Ultimately, whenever an end user is frustrated that "FOSS project leaders don't do what I want them to do!" and wonder why they end up choosing Github Discussions or Discord ... it's the result of tradeoffs above. The hypothetical forum discussion software that makes all clients and admins happy doesn't exist.

[1] example of what some are looking for in more modern discussion tools that GoogleGroups/mailinglists don't have: https://forum.getodk.org/t/important-moving-from-google-grou...

[2] a comment excerpt : >[...] One new deal breaker for me with google groups is that now I can't reply from the browser on my phone. This is some new change that happened in recent months I guess. Yes, I can subscribe to emails and reply that way, but my gmail is already clogged enough as it is and this list is very high traffic. For forums like this I prefer to read and interact with it on the web, or else use discord/slack. [...]

https://groups.google.com/g/tiddlywiki/c/j-nm0ylA2Ac/m/EvKqs...




I must say, thanks a lot for indulging my comment, and meaningfully engaging with each point in it!
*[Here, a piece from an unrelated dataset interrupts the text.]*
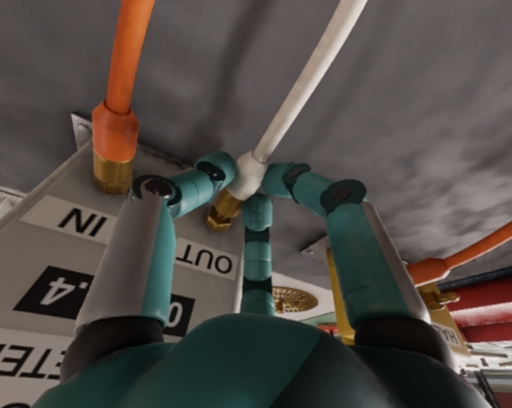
Let's take a FOSS solution like Zulip, and see if it satisfies some of the constraints you arrived at:

- ideally $0 cost

Zulip is free for OSS projects: https://zulip.com/for/open-source/

- ideally zero setup and maintenance. E.g. click "+" button to create instant server in Discord rather than install phpBB or vBulletin or mailing-list software

Yep, a one-click solution is available

- ideally have modern features https://forum.getodk.org/t/important-moving-from-google-grou...
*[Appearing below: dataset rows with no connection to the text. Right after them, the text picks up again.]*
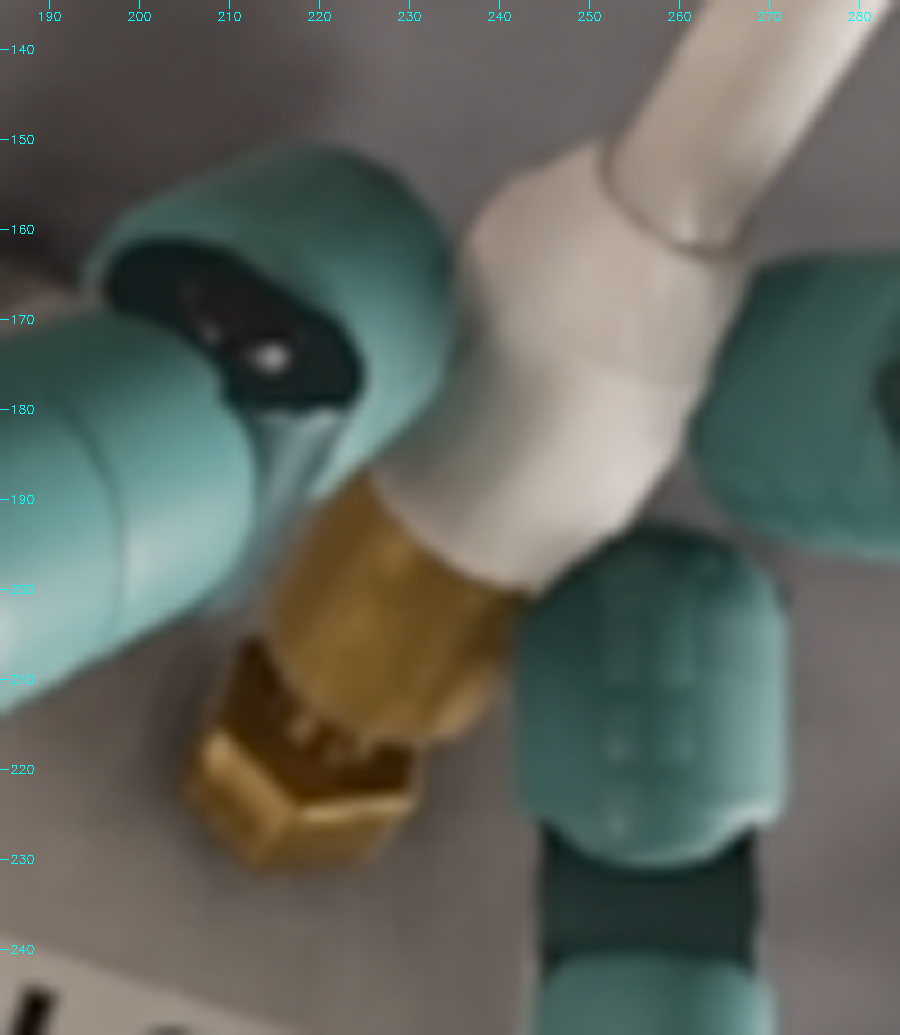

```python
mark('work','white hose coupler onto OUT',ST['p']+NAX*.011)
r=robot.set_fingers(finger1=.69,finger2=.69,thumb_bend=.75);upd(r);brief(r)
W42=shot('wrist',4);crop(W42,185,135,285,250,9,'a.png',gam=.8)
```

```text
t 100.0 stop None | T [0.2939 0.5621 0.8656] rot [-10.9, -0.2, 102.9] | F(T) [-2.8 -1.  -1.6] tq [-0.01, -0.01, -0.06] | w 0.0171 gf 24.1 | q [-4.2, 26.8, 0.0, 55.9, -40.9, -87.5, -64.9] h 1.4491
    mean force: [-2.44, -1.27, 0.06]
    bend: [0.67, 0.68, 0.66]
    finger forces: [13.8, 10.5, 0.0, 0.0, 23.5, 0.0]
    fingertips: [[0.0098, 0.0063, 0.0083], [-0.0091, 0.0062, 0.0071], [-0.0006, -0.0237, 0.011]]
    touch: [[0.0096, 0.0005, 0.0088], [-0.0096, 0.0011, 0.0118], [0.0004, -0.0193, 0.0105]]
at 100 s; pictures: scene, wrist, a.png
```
Zulip has a topic-threaded model that threads the needle between email threads and instant messaging in a way that's much better than Slack threads: https://zulip.com/help/streams-and-topics

- ideally open source if possible. Discourse is open-source but then you have to decide on SaaS hosting at $1200/yr (https://www.discourse.org/pricing) -- or pay for self-hosted costs.

Yep, is Open Source. https://github.com/zulip/

> Ultimately, whenever an end user is frustrated that "FOSS project leaders don't do what I want them to do!" and wonder why they end up choosing Github Discussions or Discord ... it's the result of tradeoffs above. The hypothetical forum discussion software that makes all clients and admins happy doesn't exist.

It's a bit hard for me to understand why Zulip is so lightly represented in these discussions – for example I saw it mentioned in the TiddlyWiki thread you linked, but the talk seems to have tailed off and mysteriously settled on Discourse. Someone seems to have the incorrect idea that Zulip requires running your own instance of it; that's not the case.

My hypothesis here is that there's a decent level of groupthink which tends to reject perfectly available FOSS solutions in favor of equivalent proprietary ones because FOSS solutions have (perhaps rightly) gained a bad reputation over the years as being difficult to use and operate. My thesis in this thread is that it's high time we began re-evaluating that, and giving FOSS tools a fair chance rather than prematurely declaring them to be bad; especially in light of data portability concerns.